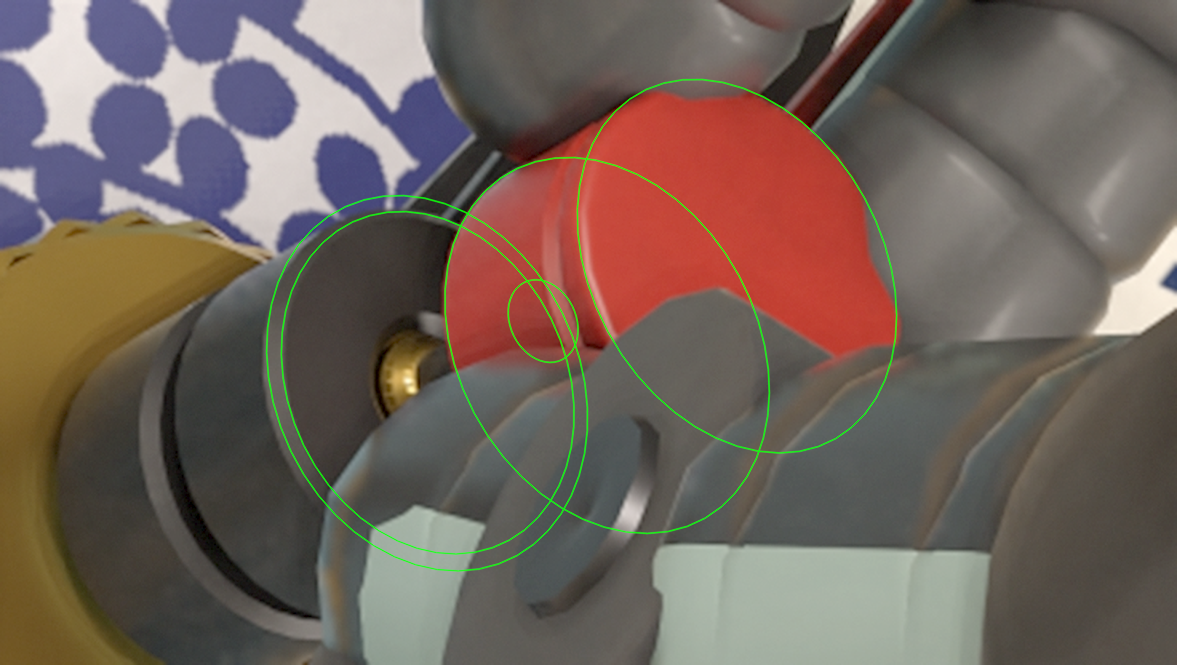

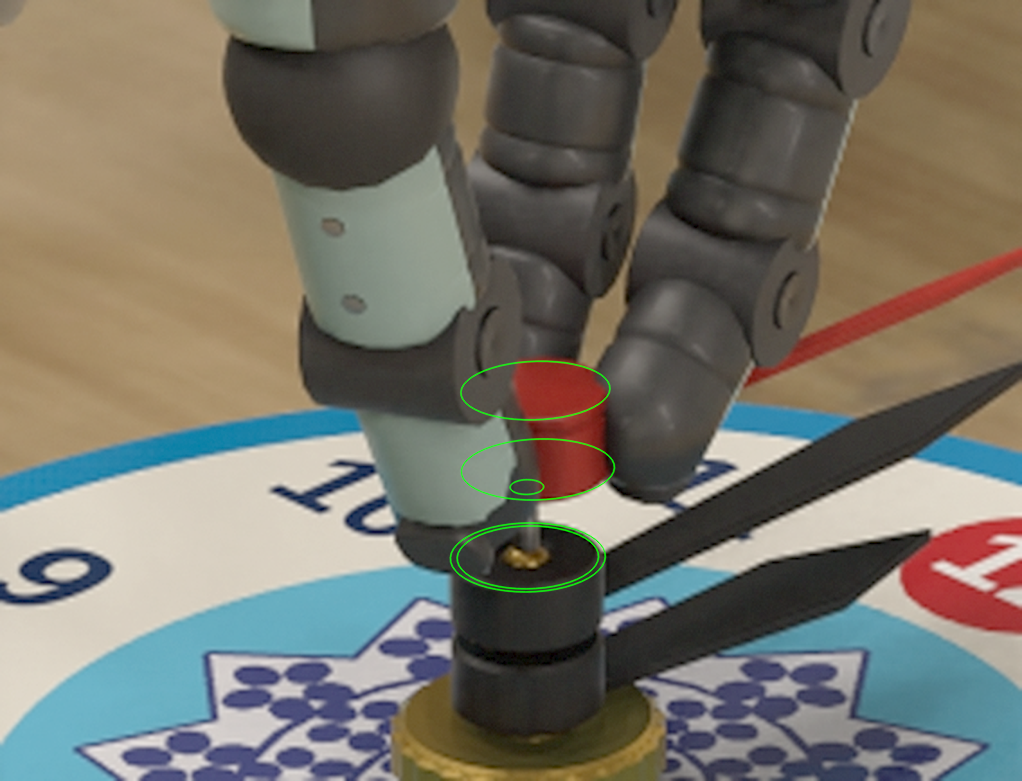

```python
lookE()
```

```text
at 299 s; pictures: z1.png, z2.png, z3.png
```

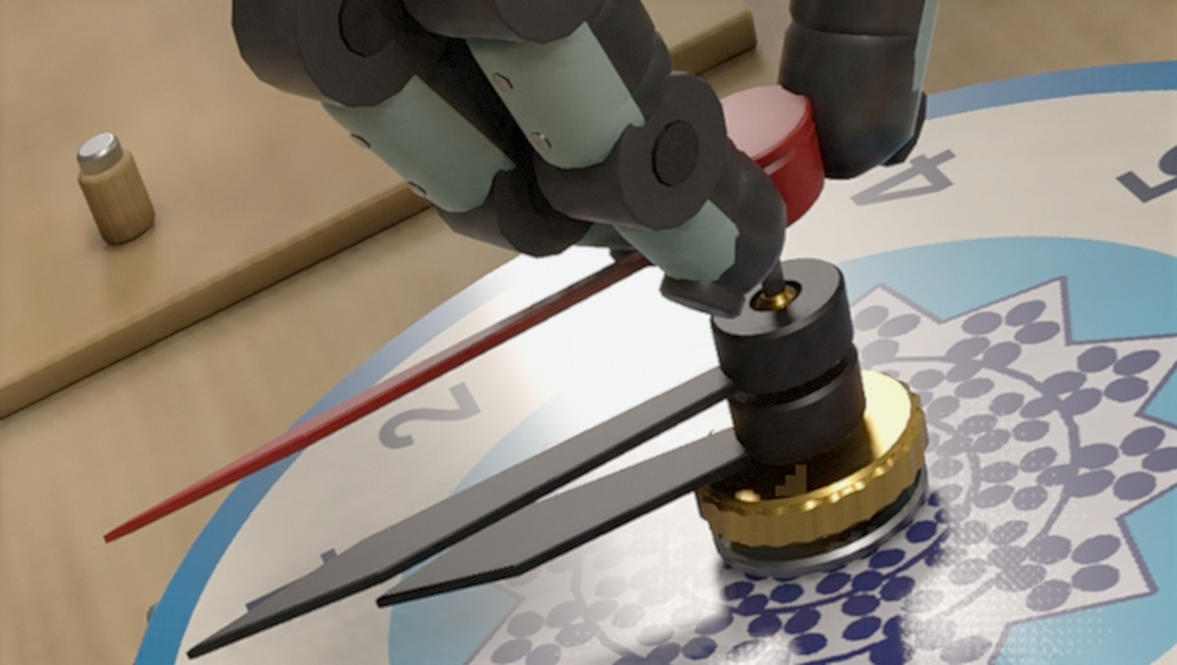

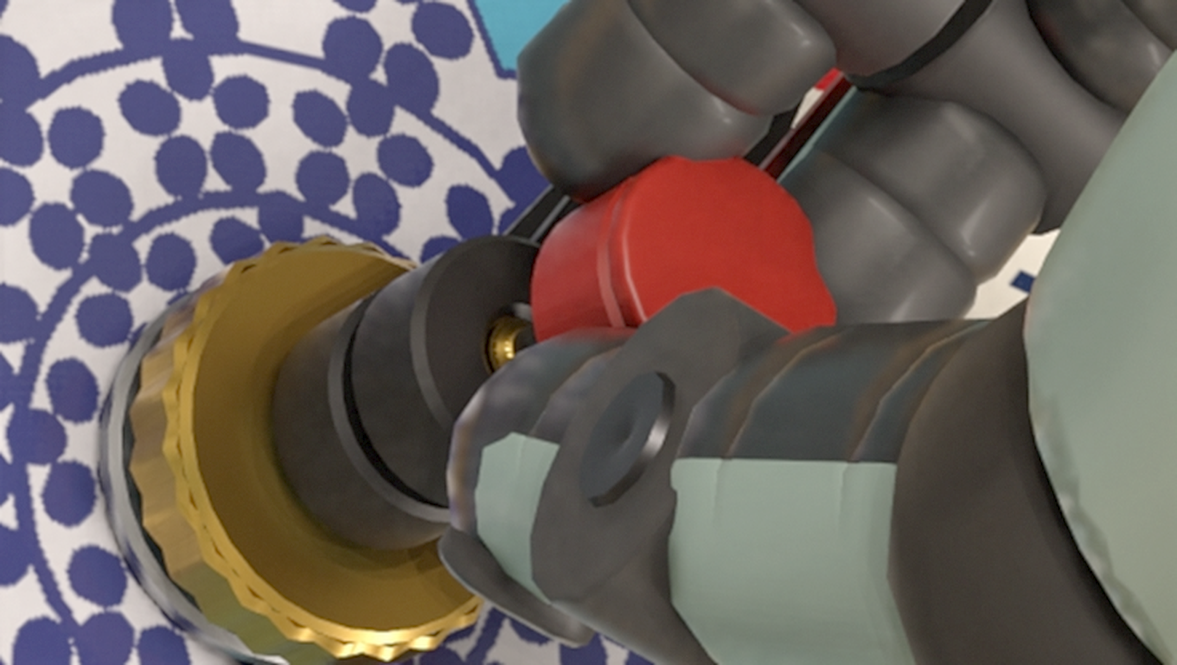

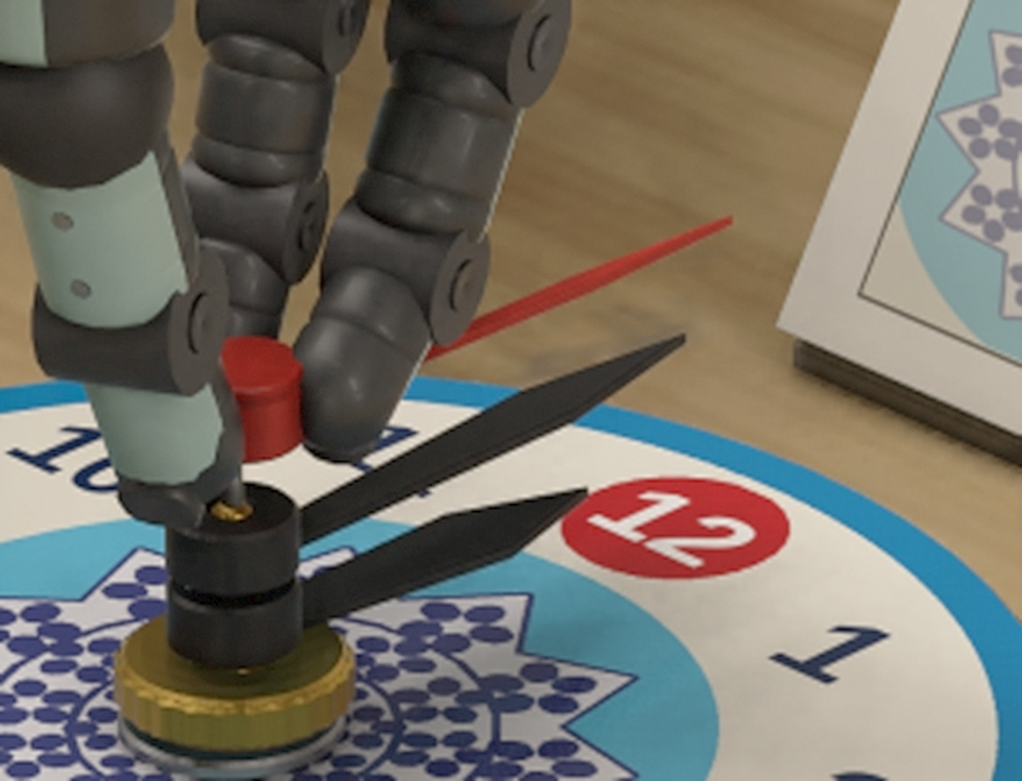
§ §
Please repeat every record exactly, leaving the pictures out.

```python
lookE()
```

```text
at 299 s; pictures: z1.png, z2.png, z3.png
```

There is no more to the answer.